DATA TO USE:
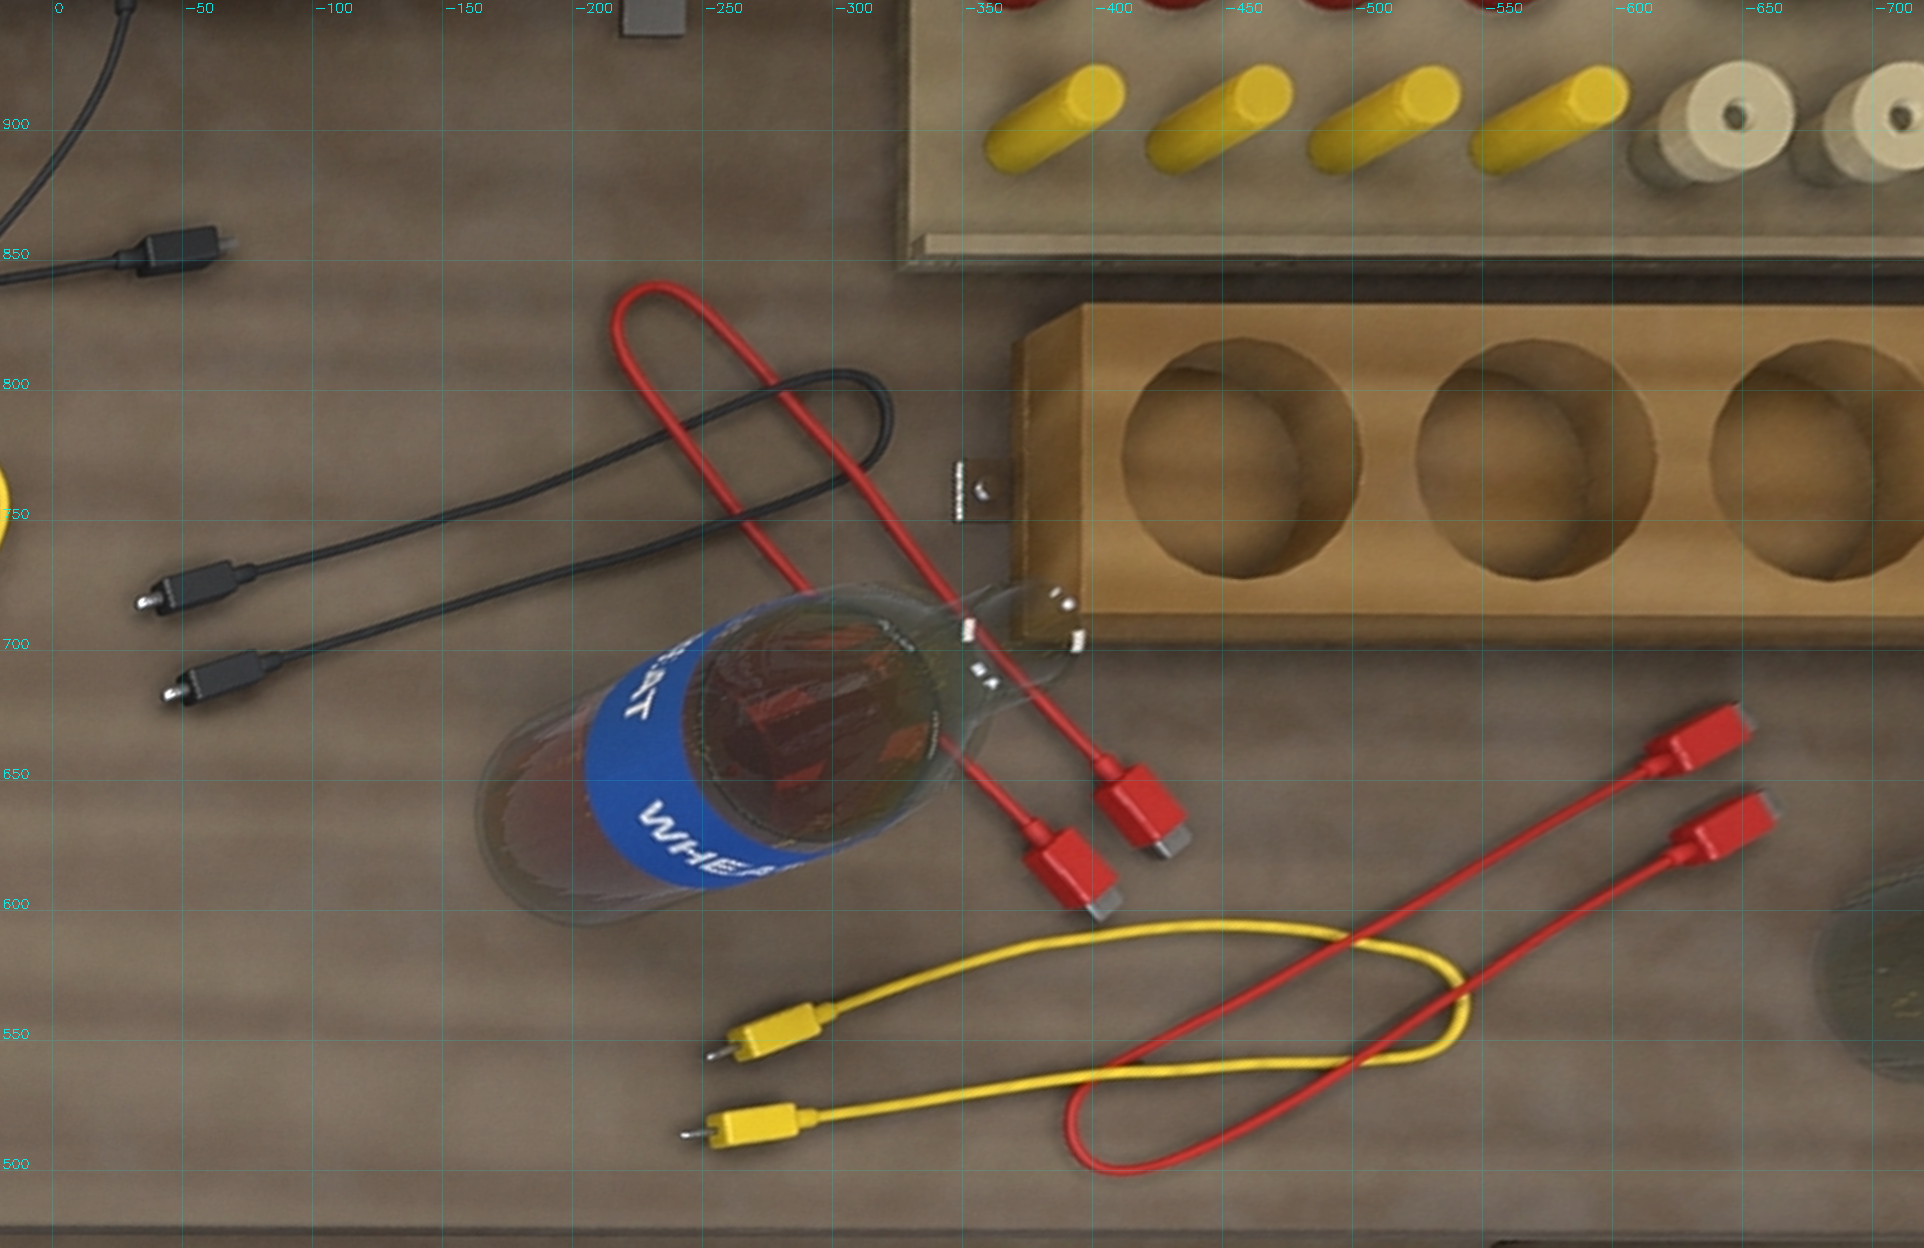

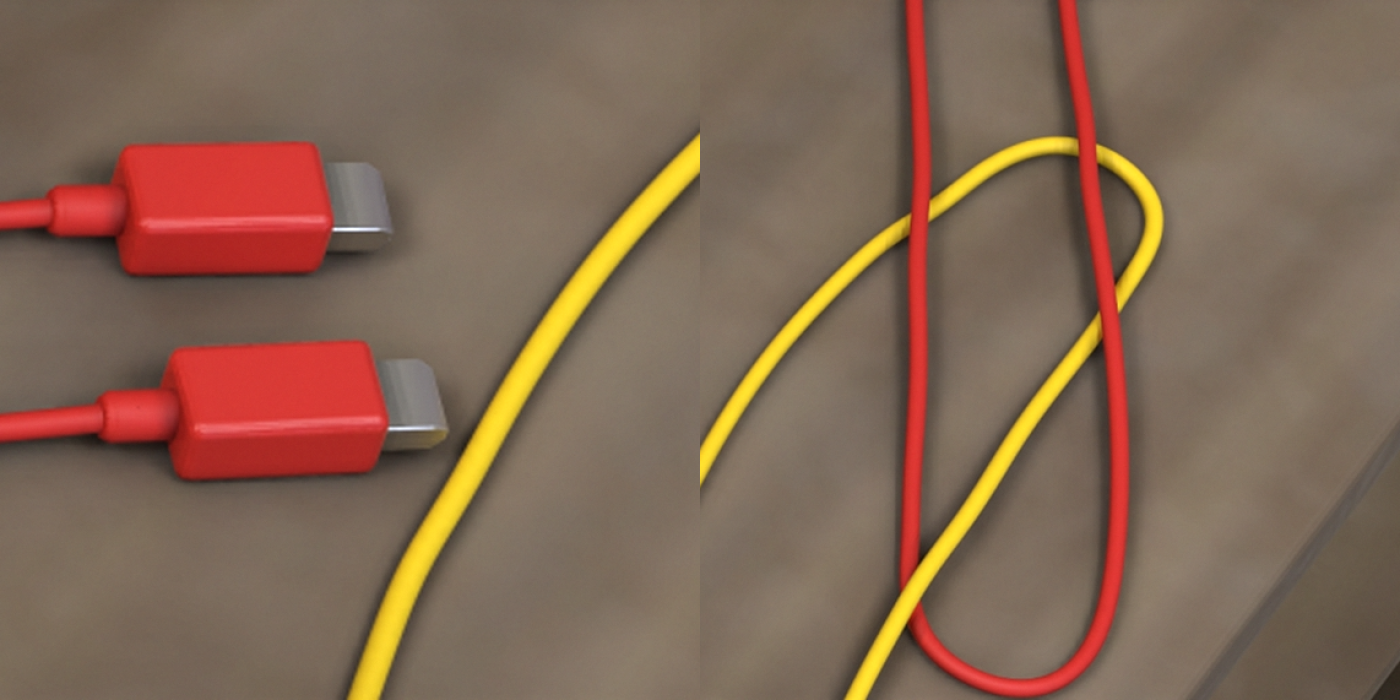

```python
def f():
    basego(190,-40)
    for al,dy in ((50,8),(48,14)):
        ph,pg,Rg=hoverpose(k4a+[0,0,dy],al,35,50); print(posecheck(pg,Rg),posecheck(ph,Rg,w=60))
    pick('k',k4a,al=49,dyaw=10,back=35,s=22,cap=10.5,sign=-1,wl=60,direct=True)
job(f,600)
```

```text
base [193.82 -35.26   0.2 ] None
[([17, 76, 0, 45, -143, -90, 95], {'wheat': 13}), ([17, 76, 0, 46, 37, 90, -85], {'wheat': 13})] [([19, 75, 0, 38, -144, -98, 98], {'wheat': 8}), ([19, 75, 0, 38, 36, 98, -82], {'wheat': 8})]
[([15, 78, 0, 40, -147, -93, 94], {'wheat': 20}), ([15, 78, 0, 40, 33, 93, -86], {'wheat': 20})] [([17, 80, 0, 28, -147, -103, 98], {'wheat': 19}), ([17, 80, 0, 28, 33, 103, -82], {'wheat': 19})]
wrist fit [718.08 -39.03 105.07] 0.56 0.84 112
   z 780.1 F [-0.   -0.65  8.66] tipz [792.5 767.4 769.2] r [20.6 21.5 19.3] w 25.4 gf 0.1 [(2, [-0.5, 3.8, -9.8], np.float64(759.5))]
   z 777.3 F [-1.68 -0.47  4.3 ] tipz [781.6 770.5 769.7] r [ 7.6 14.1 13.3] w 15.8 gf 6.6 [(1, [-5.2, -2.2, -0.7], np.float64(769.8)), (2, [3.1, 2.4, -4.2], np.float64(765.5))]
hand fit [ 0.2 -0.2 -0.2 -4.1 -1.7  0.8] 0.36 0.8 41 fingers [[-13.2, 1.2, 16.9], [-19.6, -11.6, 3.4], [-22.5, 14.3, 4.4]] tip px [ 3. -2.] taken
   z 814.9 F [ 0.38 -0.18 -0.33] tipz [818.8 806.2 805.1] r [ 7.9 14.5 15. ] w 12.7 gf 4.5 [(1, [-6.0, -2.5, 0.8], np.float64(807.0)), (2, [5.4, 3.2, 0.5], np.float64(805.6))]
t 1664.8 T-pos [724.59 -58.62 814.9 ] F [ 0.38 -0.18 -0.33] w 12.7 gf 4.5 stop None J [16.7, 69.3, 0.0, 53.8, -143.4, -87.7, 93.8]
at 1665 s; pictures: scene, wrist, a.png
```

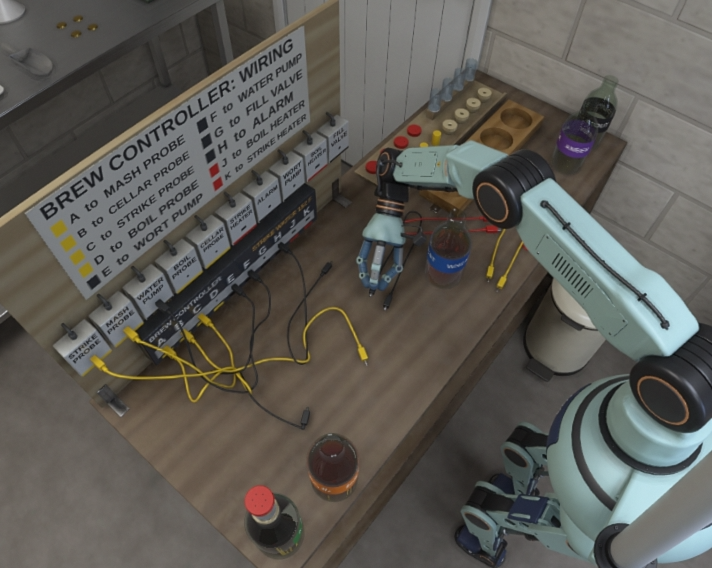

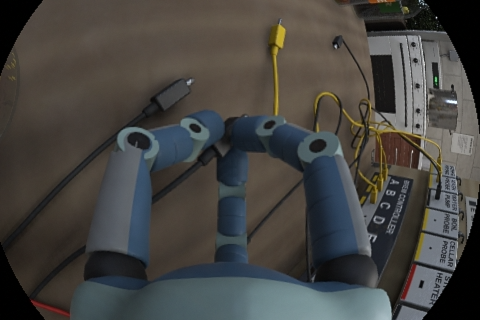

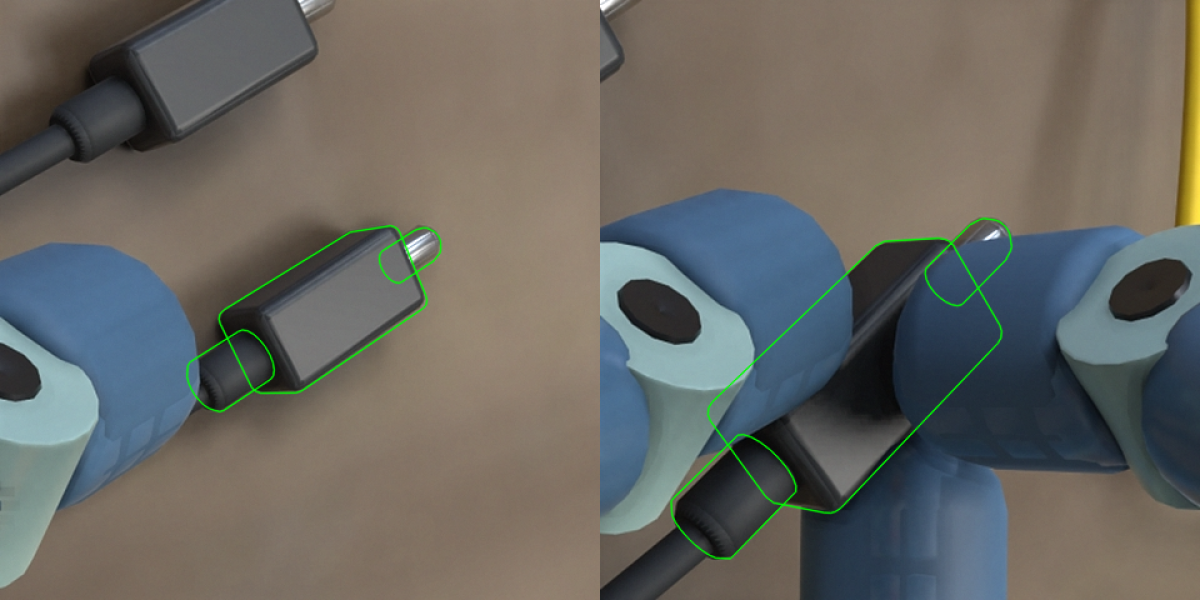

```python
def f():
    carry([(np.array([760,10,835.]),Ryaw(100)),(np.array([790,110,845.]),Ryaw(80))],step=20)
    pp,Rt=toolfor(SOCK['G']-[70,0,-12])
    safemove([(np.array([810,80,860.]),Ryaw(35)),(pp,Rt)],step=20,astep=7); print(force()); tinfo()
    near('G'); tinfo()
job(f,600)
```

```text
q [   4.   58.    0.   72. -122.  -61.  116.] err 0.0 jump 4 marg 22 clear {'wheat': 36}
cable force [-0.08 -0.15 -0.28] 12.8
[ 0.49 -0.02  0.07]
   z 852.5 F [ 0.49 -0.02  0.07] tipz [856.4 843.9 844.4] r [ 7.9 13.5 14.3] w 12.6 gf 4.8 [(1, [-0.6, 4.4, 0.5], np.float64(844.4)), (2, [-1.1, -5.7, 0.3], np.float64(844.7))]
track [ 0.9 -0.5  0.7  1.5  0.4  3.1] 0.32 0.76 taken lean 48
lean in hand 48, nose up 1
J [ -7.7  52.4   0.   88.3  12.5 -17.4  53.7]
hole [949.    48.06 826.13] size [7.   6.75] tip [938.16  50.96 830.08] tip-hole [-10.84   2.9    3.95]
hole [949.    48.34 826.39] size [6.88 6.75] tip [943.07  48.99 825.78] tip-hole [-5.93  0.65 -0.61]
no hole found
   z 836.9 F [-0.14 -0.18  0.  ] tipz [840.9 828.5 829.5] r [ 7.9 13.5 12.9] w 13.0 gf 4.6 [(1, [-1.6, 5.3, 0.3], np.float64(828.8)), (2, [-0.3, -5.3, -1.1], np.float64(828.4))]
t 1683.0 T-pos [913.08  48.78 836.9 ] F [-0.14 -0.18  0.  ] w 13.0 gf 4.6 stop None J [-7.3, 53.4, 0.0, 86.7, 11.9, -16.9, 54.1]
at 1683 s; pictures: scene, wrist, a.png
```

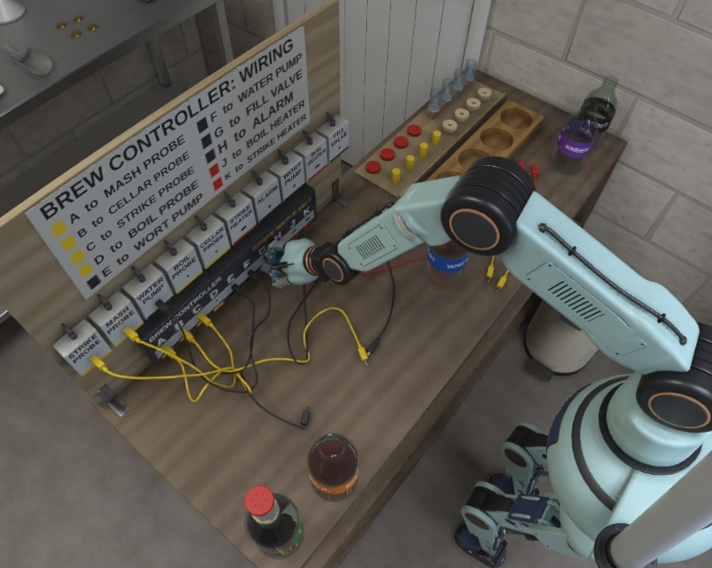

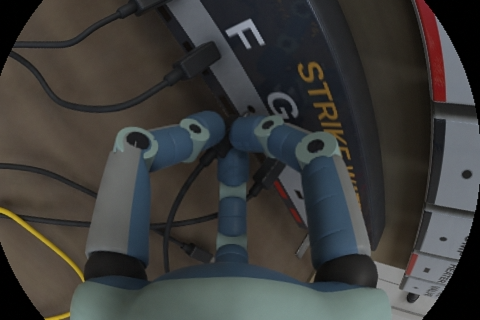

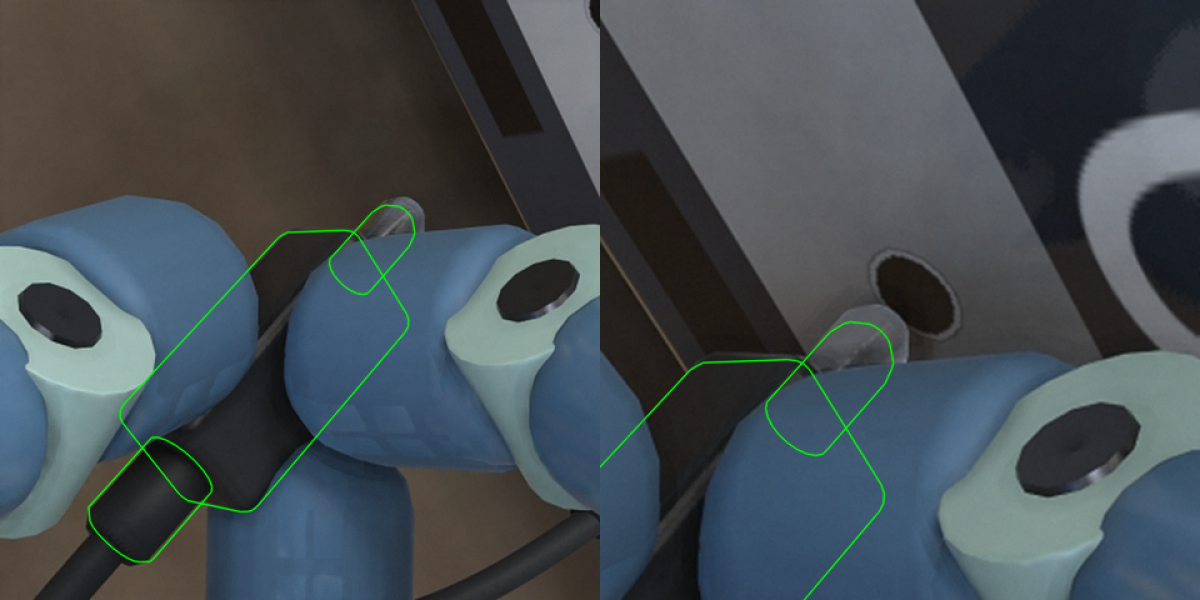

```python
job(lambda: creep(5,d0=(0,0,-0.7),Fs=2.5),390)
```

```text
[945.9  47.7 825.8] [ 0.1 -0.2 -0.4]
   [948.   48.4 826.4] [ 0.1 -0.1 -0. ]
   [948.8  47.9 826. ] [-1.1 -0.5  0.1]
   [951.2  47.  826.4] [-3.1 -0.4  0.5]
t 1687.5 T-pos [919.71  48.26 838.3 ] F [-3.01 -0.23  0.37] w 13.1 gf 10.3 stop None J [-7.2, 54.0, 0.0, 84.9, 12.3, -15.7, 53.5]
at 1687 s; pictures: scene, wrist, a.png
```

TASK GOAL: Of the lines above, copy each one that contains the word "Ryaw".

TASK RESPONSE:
    carry([(np.array([760,10,835.]),Ryaw(100)),(np.array([790,110,845.]),Ryaw(80))],step=20)
    safemove([(np.array([810,80,860.]),Ryaw(35)),(pp,Rt)],step=20,astep=7); print(force()); tinfo()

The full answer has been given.